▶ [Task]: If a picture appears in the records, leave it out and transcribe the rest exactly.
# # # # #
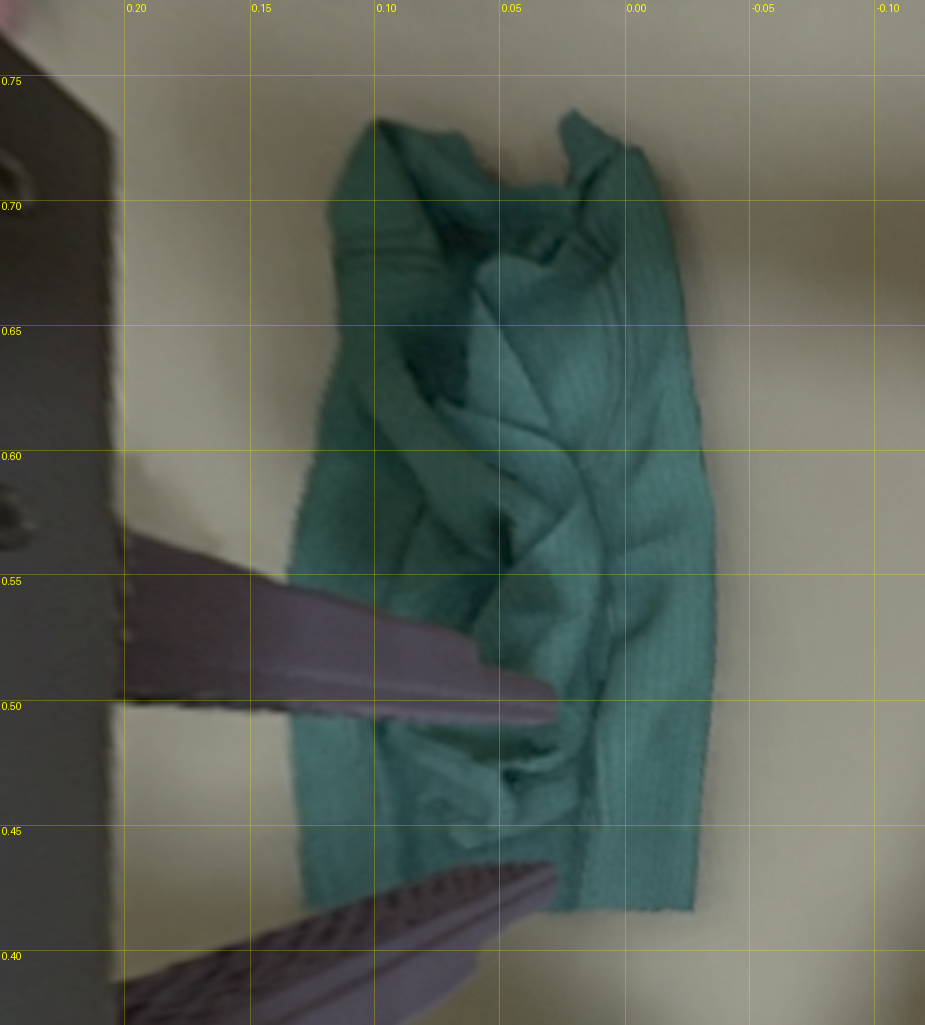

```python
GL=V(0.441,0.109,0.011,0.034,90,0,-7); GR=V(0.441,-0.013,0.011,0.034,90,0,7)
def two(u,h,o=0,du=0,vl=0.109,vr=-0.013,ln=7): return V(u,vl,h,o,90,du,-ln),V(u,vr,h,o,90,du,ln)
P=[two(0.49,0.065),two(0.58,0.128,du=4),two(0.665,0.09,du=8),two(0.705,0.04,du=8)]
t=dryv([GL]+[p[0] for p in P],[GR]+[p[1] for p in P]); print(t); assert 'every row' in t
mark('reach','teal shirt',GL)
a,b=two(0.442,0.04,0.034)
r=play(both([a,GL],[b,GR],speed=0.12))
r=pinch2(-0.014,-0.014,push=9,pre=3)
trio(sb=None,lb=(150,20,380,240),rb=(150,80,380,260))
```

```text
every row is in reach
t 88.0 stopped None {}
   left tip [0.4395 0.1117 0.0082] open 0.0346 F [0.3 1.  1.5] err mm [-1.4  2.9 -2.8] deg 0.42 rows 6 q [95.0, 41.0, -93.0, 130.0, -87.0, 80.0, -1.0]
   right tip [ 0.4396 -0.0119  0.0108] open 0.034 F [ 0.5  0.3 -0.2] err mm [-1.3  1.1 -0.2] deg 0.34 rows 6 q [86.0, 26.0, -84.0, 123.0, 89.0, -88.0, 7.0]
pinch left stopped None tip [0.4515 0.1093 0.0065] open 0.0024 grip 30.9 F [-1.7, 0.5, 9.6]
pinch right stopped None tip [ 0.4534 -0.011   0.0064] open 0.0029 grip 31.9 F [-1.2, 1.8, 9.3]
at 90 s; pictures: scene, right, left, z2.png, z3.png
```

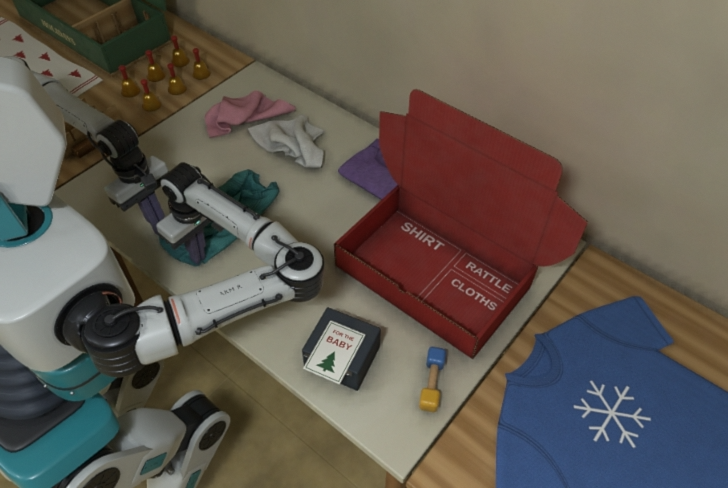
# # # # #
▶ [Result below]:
```python
GL=V(0.441,0.109,0.011,0.034,90,0,-7); GR=V(0.441,-0.013,0.011,0.034,90,0,7)
def two(u,h,o=0,du=0,vl=0.109,vr=-0.013,ln=7): return V(u,vl,h,o,90,du,-ln),V(u,vr,h,o,90,du,ln)
P=[two(0.49,0.065),two(0.58,0.128,du=4),two(0.665,0.09,du=8),two(0.705,0.04,du=8)]
t=dryv([GL]+[p[0] for p in P],[GR]+[p[1] for p in P]); print(t); assert 'every row' in t
mark('reach','teal shirt',GL)
a,b=two(0.442,0.04,0.034)
r=play(both([a,GL],[b,GR],speed=0.12))
r=pinch2(-0.014,-0.014,push=9,pre=3)
trio(sb=None,lb=(150,20,380,240),rb=(150,80,380,260))
```

```text
every row is in reach
t 88.0 stopped None {}
   left tip [0.4395 0.1117 0.0082] open 0.0346 F [0.3 1.  1.5] err mm [-1.4  2.9 -2.8] deg 0.42 rows 6 q [95.0, 41.0, -93.0, 130.0, -87.0, 80.0, -1.0]
   right tip [ 0.4396 -0.0119  0.0108] open 0.034 F [ 0.5  0.3 -0.2] err mm [-1.3  1.1 -0.2] deg 0.34 rows 6 q [86.0, 26.0, -84.0, 123.0, 89.0, -88.0, 7.0]
pinch left stopped None tip [0.4515 0.1093 0.0065] open 0.0024 grip 30.9 F [-1.7, 0.5, 9.6]
pinch right stopped None tip [ 0.4534 -0.011   0.0064] open 0.0029 grip 31.9 F [-1.2, 1.8, 9.3]
at 90 s; pictures: scene, right, left, z2.png, z3.png
```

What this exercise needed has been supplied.